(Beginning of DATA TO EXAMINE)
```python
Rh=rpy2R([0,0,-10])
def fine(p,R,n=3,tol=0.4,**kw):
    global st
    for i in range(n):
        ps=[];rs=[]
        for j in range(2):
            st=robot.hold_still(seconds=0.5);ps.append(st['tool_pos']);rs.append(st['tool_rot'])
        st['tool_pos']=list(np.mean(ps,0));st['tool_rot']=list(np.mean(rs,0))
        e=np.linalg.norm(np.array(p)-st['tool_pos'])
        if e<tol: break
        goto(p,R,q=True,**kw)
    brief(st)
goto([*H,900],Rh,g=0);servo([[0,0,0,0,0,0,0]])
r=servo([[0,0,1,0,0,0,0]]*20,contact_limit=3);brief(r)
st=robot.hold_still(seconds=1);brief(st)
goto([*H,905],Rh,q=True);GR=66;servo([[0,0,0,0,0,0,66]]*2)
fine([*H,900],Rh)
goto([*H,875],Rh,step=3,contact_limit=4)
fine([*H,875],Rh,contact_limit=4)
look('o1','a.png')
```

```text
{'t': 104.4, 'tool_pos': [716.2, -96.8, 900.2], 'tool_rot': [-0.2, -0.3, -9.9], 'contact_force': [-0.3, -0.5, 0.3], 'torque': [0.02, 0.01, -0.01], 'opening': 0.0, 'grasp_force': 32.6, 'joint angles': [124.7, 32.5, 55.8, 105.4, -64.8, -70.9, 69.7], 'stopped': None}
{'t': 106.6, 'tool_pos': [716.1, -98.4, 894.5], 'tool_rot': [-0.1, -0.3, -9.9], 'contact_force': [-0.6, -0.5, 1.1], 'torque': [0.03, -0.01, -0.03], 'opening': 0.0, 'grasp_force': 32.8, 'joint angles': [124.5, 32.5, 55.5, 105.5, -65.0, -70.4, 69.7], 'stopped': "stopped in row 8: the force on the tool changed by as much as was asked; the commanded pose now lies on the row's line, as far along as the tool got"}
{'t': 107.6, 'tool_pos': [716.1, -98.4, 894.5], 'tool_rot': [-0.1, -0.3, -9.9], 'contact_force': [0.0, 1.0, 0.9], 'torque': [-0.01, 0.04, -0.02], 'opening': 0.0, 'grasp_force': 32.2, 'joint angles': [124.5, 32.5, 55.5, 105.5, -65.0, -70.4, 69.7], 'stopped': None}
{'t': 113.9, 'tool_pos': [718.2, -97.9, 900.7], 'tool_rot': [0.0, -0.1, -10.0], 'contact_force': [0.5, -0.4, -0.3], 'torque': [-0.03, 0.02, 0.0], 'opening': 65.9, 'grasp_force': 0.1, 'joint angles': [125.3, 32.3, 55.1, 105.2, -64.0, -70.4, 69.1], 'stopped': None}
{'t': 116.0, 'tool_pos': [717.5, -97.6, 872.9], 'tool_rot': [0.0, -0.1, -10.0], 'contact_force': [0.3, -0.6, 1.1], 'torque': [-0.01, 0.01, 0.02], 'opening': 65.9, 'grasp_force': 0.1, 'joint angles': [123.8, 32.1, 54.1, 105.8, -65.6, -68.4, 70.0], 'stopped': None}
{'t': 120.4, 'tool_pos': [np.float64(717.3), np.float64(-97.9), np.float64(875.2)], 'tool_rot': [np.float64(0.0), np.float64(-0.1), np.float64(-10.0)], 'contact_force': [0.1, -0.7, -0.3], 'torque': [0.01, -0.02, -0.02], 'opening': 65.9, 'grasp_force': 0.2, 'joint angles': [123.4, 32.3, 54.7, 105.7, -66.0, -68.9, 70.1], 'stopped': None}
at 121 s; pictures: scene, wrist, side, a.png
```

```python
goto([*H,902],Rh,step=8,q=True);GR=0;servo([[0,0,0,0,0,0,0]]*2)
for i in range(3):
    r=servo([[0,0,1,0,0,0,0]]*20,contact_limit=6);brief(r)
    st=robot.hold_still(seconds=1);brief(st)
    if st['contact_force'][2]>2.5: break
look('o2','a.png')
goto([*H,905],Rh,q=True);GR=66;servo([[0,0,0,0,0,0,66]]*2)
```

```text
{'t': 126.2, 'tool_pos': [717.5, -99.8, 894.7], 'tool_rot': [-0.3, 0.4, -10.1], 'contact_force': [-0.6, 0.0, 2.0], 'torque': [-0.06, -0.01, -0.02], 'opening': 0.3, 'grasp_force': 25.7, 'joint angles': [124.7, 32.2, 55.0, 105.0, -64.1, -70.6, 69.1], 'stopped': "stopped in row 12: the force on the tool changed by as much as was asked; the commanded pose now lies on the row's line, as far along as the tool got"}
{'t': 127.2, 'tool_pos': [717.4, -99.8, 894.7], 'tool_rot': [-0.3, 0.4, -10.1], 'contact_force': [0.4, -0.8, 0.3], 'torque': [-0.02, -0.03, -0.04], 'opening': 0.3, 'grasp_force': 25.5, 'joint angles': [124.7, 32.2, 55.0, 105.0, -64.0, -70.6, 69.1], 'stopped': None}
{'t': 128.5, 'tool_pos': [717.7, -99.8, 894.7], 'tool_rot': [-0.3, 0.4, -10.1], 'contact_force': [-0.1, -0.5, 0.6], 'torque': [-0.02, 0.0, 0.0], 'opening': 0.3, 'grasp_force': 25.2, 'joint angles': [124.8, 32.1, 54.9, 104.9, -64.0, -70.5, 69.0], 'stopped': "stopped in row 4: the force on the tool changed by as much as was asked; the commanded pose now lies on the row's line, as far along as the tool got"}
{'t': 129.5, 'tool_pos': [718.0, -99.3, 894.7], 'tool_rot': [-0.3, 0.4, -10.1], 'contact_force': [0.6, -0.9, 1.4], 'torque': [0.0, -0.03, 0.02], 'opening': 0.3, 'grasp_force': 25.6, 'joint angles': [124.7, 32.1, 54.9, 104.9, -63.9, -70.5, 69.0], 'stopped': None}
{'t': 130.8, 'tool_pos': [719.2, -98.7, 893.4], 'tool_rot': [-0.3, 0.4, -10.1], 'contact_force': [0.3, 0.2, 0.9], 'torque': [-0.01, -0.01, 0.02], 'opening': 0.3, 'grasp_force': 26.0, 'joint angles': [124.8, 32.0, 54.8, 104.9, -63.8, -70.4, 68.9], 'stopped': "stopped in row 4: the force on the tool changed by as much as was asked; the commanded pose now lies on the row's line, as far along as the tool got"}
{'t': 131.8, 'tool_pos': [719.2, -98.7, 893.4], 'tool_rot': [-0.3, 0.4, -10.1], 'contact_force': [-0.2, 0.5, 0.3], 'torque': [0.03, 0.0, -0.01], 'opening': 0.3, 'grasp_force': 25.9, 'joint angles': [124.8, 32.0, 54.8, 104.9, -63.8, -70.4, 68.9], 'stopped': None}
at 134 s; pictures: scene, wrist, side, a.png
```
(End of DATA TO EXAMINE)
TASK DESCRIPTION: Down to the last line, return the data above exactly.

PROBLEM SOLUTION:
```python
Rh=rpy2R([0,0,-10])
def fine(p,R,n=3,tol=0.4,**kw):
    global st
    for i in range(n):
        ps=[];rs=[]
        for j in range(2):
            st=robot.hold_still(seconds=0.5);ps.append(st['tool_pos']);rs.append(st['tool_rot'])
        st['tool_pos']=list(np.mean(ps,0));st['tool_rot']=list(np.mean(rs,0))
        e=np.linalg.norm(np.array(p)-st['tool_pos'])
        if e<tol: break
        goto(p,R,q=True,**kw)
    brief(st)
goto([*H,900],Rh,g=0);servo([[0,0,0,0,0,0,0]])
r=servo([[0,0,1,0,0,0,0]]*20,contact_limit=3);brief(r)
st=robot.hold_still(seconds=1);brief(st)
goto([*H,905],Rh,q=True);GR=66;servo([[0,0,0,0,0,0,66]]*2)
fine([*H,900],Rh)
goto([*H,875],Rh,step=3,contact_limit=4)
fine([*H,875],Rh,contact_limit=4)
look('o1','a.png')
```

```text
{'t': 104.4, 'tool_pos': [716.2, -96.8, 900.2], 'tool_rot': [-0.2, -0.3, -9.9], 'contact_force': [-0.3, -0.5, 0.3], 'torque': [0.02, 0.01, -0.01], 'opening': 0.0, 'grasp_force': 32.6, 'joint angles': [124.7, 32.5, 55.8, 105.4, -64.8, -70.9, 69.7], 'stopped': None}
{'t': 106.6, 'tool_pos': [716.1, -98.4, 894.5], 'tool_rot': [-0.1, -0.3, -9.9], 'contact_force': [-0.6, -0.5, 1.1], 'torque': [0.03, -0.01, -0.03], 'opening': 0.0, 'grasp_force': 32.8, 'joint angles': [124.5, 32.5, 55.5, 105.5, -65.0, -70.4, 69.7], 'stopped': "stopped in row 8: the force on the tool changed by as much as was asked; the commanded pose now lies on the row's line, as far along as the tool got"}
{'t': 107.6, 'tool_pos': [716.1, -98.4, 894.5], 'tool_rot': [-0.1, -0.3, -9.9], 'contact_force': [0.0, 1.0, 0.9], 'torque': [-0.01, 0.04, -0.02], 'opening': 0.0, 'grasp_force': 32.2, 'joint angles': [124.5, 32.5, 55.5, 105.5, -65.0, -70.4, 69.7], 'stopped': None}
{'t': 113.9, 'tool_pos': [718.2, -97.9, 900.7], 'tool_rot': [0.0, -0.1, -10.0], 'contact_force': [0.5, -0.4, -0.3], 'torque': [-0.03, 0.02, 0.0], 'opening': 65.9, 'grasp_force': 0.1, 'joint angles': [125.3, 32.3, 55.1, 105.2, -64.0, -70.4, 69.1], 'stopped': None}
{'t': 116.0, 'tool_pos': [717.5, -97.6, 872.9], 'tool_rot': [0.0, -0.1, -10.0], 'contact_force': [0.3, -0.6, 1.1], 'torque': [-0.01, 0.01, 0.02], 'opening': 65.9, 'grasp_force': 0.1, 'joint angles': [123.8, 32.1, 54.1, 105.8, -65.6, -68.4, 70.0], 'stopped': None}
{'t': 120.4, 'tool_pos': [np.float64(717.3), np.float64(-97.9), np.float64(875.2)], 'tool_rot': [np.float64(0.0), np.float64(-0.1), np.float64(-10.0)], 'contact_force': [0.1, -0.7, -0.3], 'torque': [0.01, -0.02, -0.02], 'opening': 65.9, 'grasp_force': 0.2, 'joint angles': [123.4, 32.3, 54.7, 105.7, -66.0, -68.9, 70.1], 'stopped': None}
at 121 s; pictures: scene, wrist, side, a.png
```

```python
goto([*H,902],Rh,step=8,q=True);GR=0;servo([[0,0,0,0,0,0,0]]*2)
for i in range(3):
    r=servo([[0,0,1,0,0,0,0]]*20,contact_limit=6);brief(r)
    st=robot.hold_still(seconds=1);brief(st)
    if st['contact_force'][2]>2.5: break
look('o2','a.png')
goto([*H,905],Rh,q=True);GR=66;servo([[0,0,0,0,0,0,66]]*2)
```

```text
{'t': 126.2, 'tool_pos': [717.5, -99.8, 894.7], 'tool_rot': [-0.3, 0.4, -10.1], 'contact_force': [-0.6, 0.0, 2.0], 'torque': [-0.06, -0.01, -0.02], 'opening': 0.3, 'grasp_force': 25.7, 'joint angles': [124.7, 32.2, 55.0, 105.0, -64.1, -70.6, 69.1], 'stopped': "stopped in row 12: the force on the tool changed by as much as was asked; the commanded pose now lies on the row's line, as far along as the tool got"}
{'t': 127.2, 'tool_pos': [717.4, -99.8, 894.7], 'tool_rot': [-0.3, 0.4, -10.1], 'contact_force': [0.4, -0.8, 0.3], 'torque': [-0.02, -0.03, -0.04], 'opening': 0.3, 'grasp_force': 25.5, 'joint angles': [124.7, 32.2, 55.0, 105.0, -64.0, -70.6, 69.1], 'stopped': None}
{'t': 128.5, 'tool_pos': [717.7, -99.8, 894.7], 'tool_rot': [-0.3, 0.4, -10.1], 'contact_force': [-0.1, -0.5, 0.6], 'torque': [-0.02, 0.0, 0.0], 'opening': 0.3, 'grasp_force': 25.2, 'joint angles': [124.8, 32.1, 54.9, 104.9, -64.0, -70.5, 69.0], 'stopped': "stopped in row 4: the force on the tool changed by as much as was asked; the commanded pose now lies on the row's line, as far along as the tool got"}
{'t': 129.5, 'tool_pos': [718.0, -99.3, 894.7], 'tool_rot': [-0.3, 0.4, -10.1], 'contact_force': [0.6, -0.9, 1.4], 'torque': [0.0, -0.03, 0.02], 'opening': 0.3, 'grasp_force': 25.6, 'joint angles': [124.7, 32.1, 54.9, 104.9, -63.9, -70.5, 69.0], 'stopped': None}
{'t': 130.8, 'tool_pos': [719.2, -98.7, 893.4], 'tool_rot': [-0.3, 0.4, -10.1], 'contact_force': [0.3, 0.2, 0.9], 'torque': [-0.01, -0.01, 0.02], 'opening': 0.3, 'grasp_force': 26.0, 'joint angles': [124.8, 32.0, 54.8, 104.9, -63.8, -70.4, 68.9], 'stopped': "stopped in row 4: the force on the tool changed by as much as was asked; the commanded pose now lies on the row's line, as far along as the tool got"}
{'t': 131.8, 'tool_pos': [719.2, -98.7, 893.4], 'tool_rot': [-0.3, 0.4, -10.1], 'contact_force': [-0.2, 0.5, 0.3], 'torque': [0.03, 0.0, -0.01], 'opening': 0.3, 'grasp_force': 25.9, 'joint angles': [124.8, 32.0, 54.8, 104.9, -63.8, -70.4, 68.9], 'stopped': None}
at 134 s; pictures: scene, wrist, side, a.png
```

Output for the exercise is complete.